Mais não esperava dele, pois conseguira a promessa de a deixar dormir em quarto
separado, cujo consentimento a deixou maliciosamente feliz.
A primeira noite de
núpcias trouxe-lhe o primeiro desapontamento. Despediu-se dele com um beijo na
face e desejou-lhe uma boa noite de sono. Foi para o seu quarto, preparada para
ter uma noite de descanso, receando apenas que o ouvisse ressonar no quarto ao
lado. Quinze minutos depois, já na escuridão do quarto, enquanto fazia contas à
vida, de somar, sentiu que a porta se abria e que ele se aproximava da cama.

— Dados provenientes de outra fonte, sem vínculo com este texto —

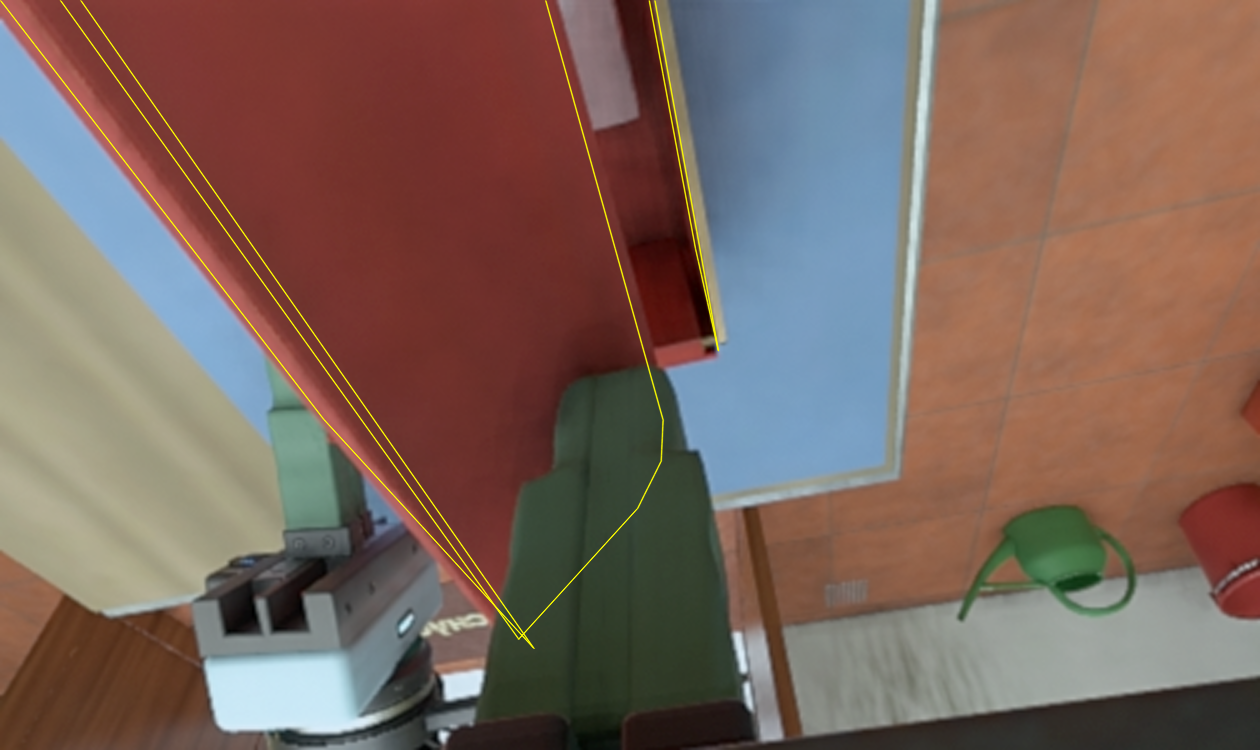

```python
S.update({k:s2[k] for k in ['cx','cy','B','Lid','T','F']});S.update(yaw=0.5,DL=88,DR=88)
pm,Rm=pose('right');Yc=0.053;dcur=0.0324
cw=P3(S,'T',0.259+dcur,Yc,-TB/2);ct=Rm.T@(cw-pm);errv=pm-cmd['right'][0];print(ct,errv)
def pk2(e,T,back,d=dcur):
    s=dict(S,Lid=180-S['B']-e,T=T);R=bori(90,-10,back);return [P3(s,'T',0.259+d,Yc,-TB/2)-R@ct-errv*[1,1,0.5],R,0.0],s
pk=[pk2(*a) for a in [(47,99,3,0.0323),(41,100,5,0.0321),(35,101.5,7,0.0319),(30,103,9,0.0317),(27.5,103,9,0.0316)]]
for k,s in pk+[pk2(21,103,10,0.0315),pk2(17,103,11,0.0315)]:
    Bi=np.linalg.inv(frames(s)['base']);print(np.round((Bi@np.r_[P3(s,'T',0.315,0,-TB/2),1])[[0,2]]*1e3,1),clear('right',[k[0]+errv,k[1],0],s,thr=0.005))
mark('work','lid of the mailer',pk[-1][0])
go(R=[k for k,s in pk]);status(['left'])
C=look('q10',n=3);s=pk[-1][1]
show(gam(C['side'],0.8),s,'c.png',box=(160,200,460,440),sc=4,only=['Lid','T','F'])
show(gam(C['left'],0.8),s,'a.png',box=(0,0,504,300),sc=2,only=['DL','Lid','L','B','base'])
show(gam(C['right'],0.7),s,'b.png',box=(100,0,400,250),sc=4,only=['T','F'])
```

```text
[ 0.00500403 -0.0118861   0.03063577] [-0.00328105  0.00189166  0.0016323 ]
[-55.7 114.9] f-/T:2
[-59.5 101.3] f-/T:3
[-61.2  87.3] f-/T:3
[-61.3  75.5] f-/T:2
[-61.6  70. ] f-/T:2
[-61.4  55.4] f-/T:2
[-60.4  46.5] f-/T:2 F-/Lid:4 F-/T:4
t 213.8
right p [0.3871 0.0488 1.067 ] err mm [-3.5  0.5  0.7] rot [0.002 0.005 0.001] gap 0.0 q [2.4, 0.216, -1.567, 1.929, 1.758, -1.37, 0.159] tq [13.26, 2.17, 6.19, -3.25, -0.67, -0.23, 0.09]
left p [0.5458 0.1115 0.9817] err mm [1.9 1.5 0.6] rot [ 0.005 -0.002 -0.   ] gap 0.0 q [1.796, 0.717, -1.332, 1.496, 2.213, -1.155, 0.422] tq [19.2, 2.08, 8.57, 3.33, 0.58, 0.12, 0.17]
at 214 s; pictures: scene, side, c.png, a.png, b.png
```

Ficou surpreendida. E, para maior espanto seu, sentiu que ele se metia debaixo
dos lençóis começando logo a acariciá-la. Esforçou-se por ser simpática,
lembrando-o do acordo celebrado entre ambos e que devia ser respeitado, pois o
tinha como um cavalheiro que honra a sua palavra. Do meio do escuro ele
respondeu, também com cordialidade: «Querida, nós apenas combinámos que
dormiríamos em quartos separados. E prometo que não dormirei nesta cama.» Graça
fechou os olhos. Só sentir a pele dava-lhe uma sensação de alergia àquele corpo
que a cobria, mas não teve outro remédio senão consentir que a natureza dos
corpos agisse por conta própria. No fim do ato, formulou um pensamento
positivo, que ele não a incomodaria durante um mês, que não há bela sem senão,
e que todos na vida tinham de engolir o seu sapo.
Graça desconhecia que
tinha de engolir um sapo bem grande. Logo na noite seguinte ficou a sabê-lo
quando o marido voltou a entrar nos seus aposentos. E o ritual repetiu-se.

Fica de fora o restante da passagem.